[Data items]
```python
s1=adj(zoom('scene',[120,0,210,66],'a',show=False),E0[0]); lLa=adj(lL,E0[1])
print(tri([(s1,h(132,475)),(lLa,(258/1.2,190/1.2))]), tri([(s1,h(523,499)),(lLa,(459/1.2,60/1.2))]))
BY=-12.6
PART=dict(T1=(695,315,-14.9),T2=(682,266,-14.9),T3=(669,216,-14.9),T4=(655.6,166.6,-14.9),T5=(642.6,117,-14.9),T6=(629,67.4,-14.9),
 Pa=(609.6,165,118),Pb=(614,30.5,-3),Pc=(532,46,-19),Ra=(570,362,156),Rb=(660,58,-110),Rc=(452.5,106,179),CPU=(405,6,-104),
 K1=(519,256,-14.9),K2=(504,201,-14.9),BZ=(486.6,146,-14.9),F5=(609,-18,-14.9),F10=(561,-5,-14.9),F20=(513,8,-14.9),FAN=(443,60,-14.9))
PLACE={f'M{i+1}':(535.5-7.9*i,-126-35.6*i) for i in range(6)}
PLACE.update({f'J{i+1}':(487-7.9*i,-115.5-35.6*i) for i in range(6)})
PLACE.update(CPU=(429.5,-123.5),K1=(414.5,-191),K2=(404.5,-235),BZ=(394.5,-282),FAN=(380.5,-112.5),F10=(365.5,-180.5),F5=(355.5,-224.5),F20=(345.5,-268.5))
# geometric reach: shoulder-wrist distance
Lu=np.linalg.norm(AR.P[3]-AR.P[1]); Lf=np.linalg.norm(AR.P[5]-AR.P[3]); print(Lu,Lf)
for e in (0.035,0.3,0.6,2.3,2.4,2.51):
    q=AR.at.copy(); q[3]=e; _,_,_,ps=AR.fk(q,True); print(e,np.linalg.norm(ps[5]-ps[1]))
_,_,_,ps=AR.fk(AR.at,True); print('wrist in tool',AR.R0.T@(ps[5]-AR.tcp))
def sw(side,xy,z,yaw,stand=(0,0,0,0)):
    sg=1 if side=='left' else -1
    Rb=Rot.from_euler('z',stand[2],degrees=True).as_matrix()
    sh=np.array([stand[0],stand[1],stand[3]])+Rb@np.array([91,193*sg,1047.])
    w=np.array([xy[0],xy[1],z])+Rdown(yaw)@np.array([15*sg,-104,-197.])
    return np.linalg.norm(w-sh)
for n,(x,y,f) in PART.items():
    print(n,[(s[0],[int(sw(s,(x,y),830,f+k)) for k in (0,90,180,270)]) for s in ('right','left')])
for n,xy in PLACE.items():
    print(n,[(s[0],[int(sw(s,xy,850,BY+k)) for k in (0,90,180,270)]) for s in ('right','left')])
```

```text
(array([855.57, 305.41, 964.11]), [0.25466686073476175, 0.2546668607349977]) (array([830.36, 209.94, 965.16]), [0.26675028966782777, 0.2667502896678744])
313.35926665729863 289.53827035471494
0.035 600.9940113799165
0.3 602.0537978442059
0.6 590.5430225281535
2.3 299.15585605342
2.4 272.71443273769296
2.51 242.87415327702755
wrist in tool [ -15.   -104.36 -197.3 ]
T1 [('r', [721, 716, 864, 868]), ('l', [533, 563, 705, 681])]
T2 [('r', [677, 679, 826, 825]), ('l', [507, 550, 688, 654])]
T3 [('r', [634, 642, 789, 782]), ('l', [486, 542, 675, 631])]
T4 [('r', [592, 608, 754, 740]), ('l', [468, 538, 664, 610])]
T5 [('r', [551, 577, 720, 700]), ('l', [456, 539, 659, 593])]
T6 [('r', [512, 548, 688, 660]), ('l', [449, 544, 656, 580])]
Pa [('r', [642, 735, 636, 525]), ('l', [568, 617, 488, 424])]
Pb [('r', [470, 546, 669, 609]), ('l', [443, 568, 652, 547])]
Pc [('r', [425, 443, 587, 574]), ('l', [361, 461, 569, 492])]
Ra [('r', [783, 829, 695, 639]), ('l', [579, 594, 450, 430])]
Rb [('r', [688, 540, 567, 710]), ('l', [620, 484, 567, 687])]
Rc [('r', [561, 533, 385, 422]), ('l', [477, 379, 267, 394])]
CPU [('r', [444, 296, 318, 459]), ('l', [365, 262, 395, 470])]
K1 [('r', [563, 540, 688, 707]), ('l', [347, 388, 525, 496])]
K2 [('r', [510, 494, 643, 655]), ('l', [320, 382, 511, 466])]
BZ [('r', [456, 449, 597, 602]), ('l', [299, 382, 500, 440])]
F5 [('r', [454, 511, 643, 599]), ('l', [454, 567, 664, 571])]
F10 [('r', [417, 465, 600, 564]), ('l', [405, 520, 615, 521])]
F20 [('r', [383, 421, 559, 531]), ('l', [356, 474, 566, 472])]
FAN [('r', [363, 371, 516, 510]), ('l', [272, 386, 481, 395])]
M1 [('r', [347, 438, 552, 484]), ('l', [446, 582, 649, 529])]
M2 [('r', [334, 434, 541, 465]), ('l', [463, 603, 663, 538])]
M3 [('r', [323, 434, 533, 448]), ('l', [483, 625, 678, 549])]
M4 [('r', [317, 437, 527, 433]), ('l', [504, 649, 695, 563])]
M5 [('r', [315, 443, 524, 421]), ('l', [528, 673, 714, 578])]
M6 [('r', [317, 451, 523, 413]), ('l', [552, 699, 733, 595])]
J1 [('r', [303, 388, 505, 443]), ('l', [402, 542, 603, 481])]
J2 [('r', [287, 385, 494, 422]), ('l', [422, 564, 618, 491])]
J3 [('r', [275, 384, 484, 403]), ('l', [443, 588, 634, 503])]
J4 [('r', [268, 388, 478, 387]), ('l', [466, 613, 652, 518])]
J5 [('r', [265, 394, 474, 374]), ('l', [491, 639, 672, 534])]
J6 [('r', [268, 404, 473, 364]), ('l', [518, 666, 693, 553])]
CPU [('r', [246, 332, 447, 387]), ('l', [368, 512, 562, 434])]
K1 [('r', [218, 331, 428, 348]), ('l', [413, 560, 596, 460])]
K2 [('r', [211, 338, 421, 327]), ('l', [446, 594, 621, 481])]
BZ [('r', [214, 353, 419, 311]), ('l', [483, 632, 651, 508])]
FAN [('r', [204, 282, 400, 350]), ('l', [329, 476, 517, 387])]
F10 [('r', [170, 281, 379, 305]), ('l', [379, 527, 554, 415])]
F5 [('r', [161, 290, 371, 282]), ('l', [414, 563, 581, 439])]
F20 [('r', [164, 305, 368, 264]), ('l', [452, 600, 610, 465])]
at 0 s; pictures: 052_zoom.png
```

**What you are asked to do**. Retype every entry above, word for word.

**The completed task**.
```python
s1=adj(zoom('scene',[120,0,210,66],'a',show=False),E0[0]); lLa=adj(lL,E0[1])
print(tri([(s1,h(132,475)),(lLa,(258/1.2,190/1.2))]), tri([(s1,h(523,499)),(lLa,(459/1.2,60/1.2))]))
BY=-12.6
PART=dict(T1=(695,315,-14.9),T2=(682,266,-14.9),T3=(669,216,-14.9),T4=(655.6,166.6,-14.9),T5=(642.6,117,-14.9),T6=(629,67.4,-14.9),
 Pa=(609.6,165,118),Pb=(614,30.5,-3),Pc=(532,46,-19),Ra=(570,362,156),Rb=(660,58,-110),Rc=(452.5,106,179),CPU=(405,6,-104),
 K1=(519,256,-14.9),K2=(504,201,-14.9),BZ=(486.6,146,-14.9),F5=(609,-18,-14.9),F10=(561,-5,-14.9),F20=(513,8,-14.9),FAN=(443,60,-14.9))
PLACE={f'M{i+1}':(535.5-7.9*i,-126-35.6*i) for i in range(6)}
PLACE.update({f'J{i+1}':(487-7.9*i,-115.5-35.6*i) for i in range(6)})
PLACE.update(CPU=(429.5,-123.5),K1=(414.5,-191),K2=(404.5,-235),BZ=(394.5,-282),FAN=(380.5,-112.5),F10=(365.5,-180.5),F5=(355.5,-224.5),F20=(345.5,-268.5))
# geometric reach: shoulder-wrist distance
Lu=np.linalg.norm(AR.P[3]-AR.P[1]); Lf=np.linalg.norm(AR.P[5]-AR.P[3]); print(Lu,Lf)
for e in (0.035,0.3,0.6,2.3,2.4,2.51):
    q=AR.at.copy(); q[3]=e; _,_,_,ps=AR.fk(q,True); print(e,np.linalg.norm(ps[5]-ps[1]))
_,_,_,ps=AR.fk(AR.at,True); print('wrist in tool',AR.R0.T@(ps[5]-AR.tcp))
def sw(side,xy,z,yaw,stand=(0,0,0,0)):
    sg=1 if side=='left' else -1
    Rb=Rot.from_euler('z',stand[2],degrees=True).as_matrix()
    sh=np.array([stand[0],stand[1],stand[3]])+Rb@np.array([91,193*sg,1047.])
    w=np.array([xy[0],xy[1],z])+Rdown(yaw)@np.array([15*sg,-104,-197.])
    return np.linalg.norm(w-sh)
for n,(x,y,f) in PART.items():
    print(n,[(s[0],[int(sw(s,(x,y),830,f+k)) for k in (0,90,180,270)]) for s in ('right','left')])
for n,xy in PLACE.items():
    print(n,[(s[0],[int(sw(s,xy,850,BY+k)) for k in (0,90,180,270)]) for s in ('right','left')])
```

```text
(array([855.57, 305.41, 964.11]), [0.25466686073476175, 0.2546668607349977]) (array([830.36, 209.94, 965.16]), [0.26675028966782777, 0.2667502896678744])
313.35926665729863 289.53827035471494
0.035 600.9940113799165
0.3 602.0537978442059
0.6 590.5430225281535
2.3 299.15585605342
2.4 272.71443273769296
2.51 242.87415327702755
wrist in tool [ -15.   -104.36 -197.3 ]
T1 [('r', [721, 716, 864, 868]), ('l', [533, 563, 705, 681])]
T2 [('r', [677, 679, 826, 825]), ('l', [507, 550, 688, 654])]
T3 [('r', [634, 642, 789, 782]), ('l', [486, 542, 675, 631])]
T4 [('r', [592, 608, 754, 740]), ('l', [468, 538, 664, 610])]
T5 [('r', [551, 577, 720, 700]), ('l', [456, 539, 659, 593])]
T6 [('r', [512, 548, 688, 660]), ('l', [449, 544, 656, 580])]
Pa [('r', [642, 735, 636, 525]), ('l', [568, 617, 488, 424])]
Pb [('r', [470, 546, 669, 609]), ('l', [443, 568, 652, 547])]
Pc [('r', [425, 443, 587, 574]), ('l', [361, 461, 569, 492])]
Ra [('r', [783, 829, 695, 639]), ('l', [579, 594, 450, 430])]
Rb [('r', [688, 540, 567, 710]), ('l', [620, 484, 567, 687])]
Rc [('r', [561, 533, 385, 422]), ('l', [477, 379, 267, 394])]
CPU [('r', [444, 296, 318, 459]), ('l', [365, 262, 395, 470])]
K1 [('r', [563, 540, 688, 707]), ('l', [347, 388, 525, 496])]
K2 [('r', [510, 494, 643, 655]), ('l', [320, 382, 511, 466])]
BZ [('r', [456, 449, 597, 602]), ('l', [299, 382, 500, 440])]
F5 [('r', [454, 511, 643, 599]), ('l', [454, 567, 664, 571])]
F10 [('r', [417, 465, 600, 564]), ('l', [405, 520, 615, 521])]
F20 [('r', [383, 421, 559, 531]), ('l', [356, 474, 566, 472])]
FAN [('r', [363, 371, 516, 510]), ('l', [272, 386, 481, 395])]
M1 [('r', [347, 438, 552, 484]), ('l', [446, 582, 649, 529])]
M2 [('r', [334, 434, 541, 465]), ('l', [463, 603, 663, 538])]
M3 [('r', [323, 434, 533, 448]), ('l', [483, 625, 678, 549])]
M4 [('r', [317, 437, 527, 433]), ('l', [504, 649, 695, 563])]
M5 [('r', [315, 443, 524, 421]), ('l', [528, 673, 714, 578])]
M6 [('r', [317, 451, 523, 413]), ('l', [552, 699, 733, 595])]
J1 [('r', [303, 388, 505, 443]), ('l', [402, 542, 603, 481])]
J2 [('r', [287, 385, 494, 422]), ('l', [422, 564, 618, 491])]
J3 [('r', [275, 384, 484, 403]), ('l', [443, 588, 634, 503])]
J4 [('r', [268, 388, 478, 387]), ('l', [466, 613, 652, 518])]
J5 [('r', [265, 394, 474, 374]), ('l', [491, 639, 672, 534])]
J6 [('r', [268, 404, 473, 364]), ('l', [518, 666, 693, 553])]
CPU [('r', [246, 332, 447, 387]), ('l', [368, 512, 562, 434])]
K1 [('r', [218, 331, 428, 348]), ('l', [413, 560, 596, 460])]
K2 [('r', [211, 338, 421, 327]), ('l', [446, 594, 621, 481])]
BZ [('r', [214, 353, 419, 311]), ('l', [483, 632, 651, 508])]
FAN [('r', [204, 282, 400, 350]), ('l', [329, 476, 517, 387])]
F10 [('r', [170, 281, 379, 305]), ('l', [379, 527, 554, 415])]
F5 [('r', [161, 290, 371, 282]), ('l', [414, 563, 581, 439])]
F20 [('r', [164, 305, 368, 264]), ('l', [452, 600, 610, 465])]
at 0 s; pictures: 052_zoom.png
```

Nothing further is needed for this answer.